Jean-Félix de La VILLE BAUGE. Magnifique.
Je dois remercier chaleureusement Babelio, en particulier Nathan et les éditions Télémaque pour l’envoi de ce merveilleux roman. Magnifique le prénom de l’héroïne est dévolu comme titre à ce roman. Mais il nous narre une histoire horrible, nous rapporte des faits abominables, nous décrit des scènes apocalyptiques, irréelles, des exactions dignes de personnes complètement hors normes. C’est la GUERRE et qui plus est une guerre tribale, fratricide….
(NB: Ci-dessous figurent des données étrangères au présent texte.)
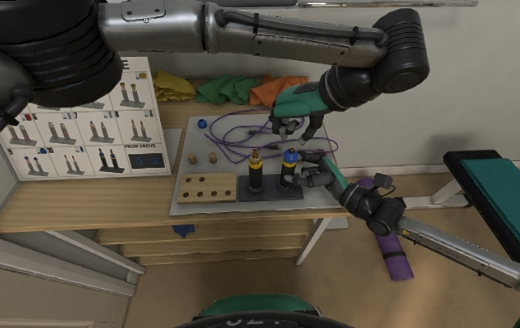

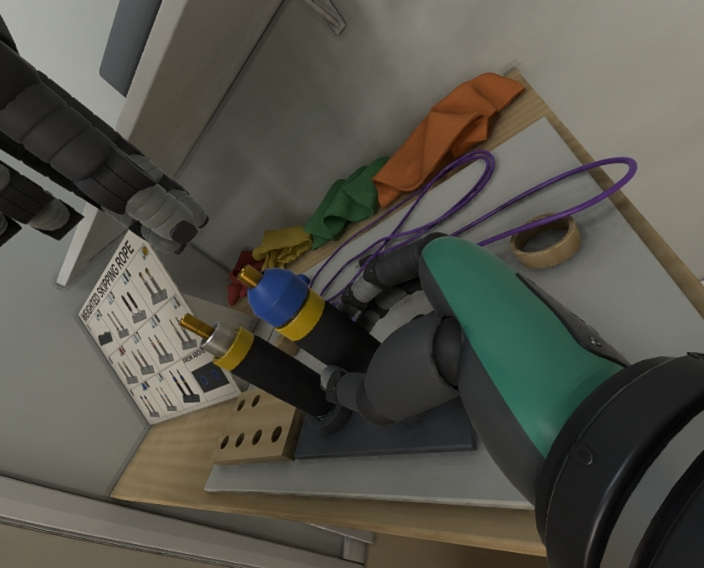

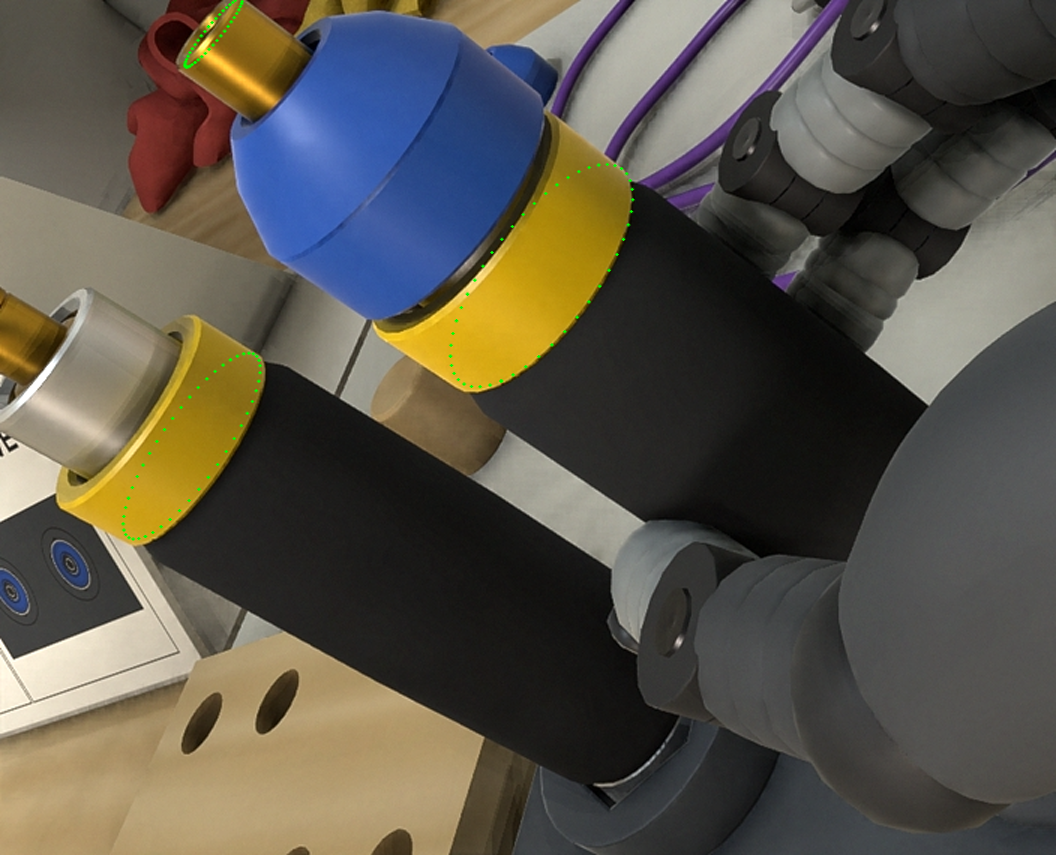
Je reviens du Rwanda, et par un étrange concours de circonstances, ce livre reçu dans la cadre d’une masse critique privilégiée, je me rends à nouveau dans ce pays.. Après avoir suivi le périple de CORNEILLE, chanteur, rappeur, compositeur, écrivain, auteur, je pose mes pas dans ceux de Magnifique. Qui est donc cette femme ? Nous allons faire sa connaissance. Une victime du génocide de 1994, une rescapée, une naufragée saisie par un homme qui lui a sauvé la vie, l’a reconduite sur la rive et lui a donné beaucoup d’amour.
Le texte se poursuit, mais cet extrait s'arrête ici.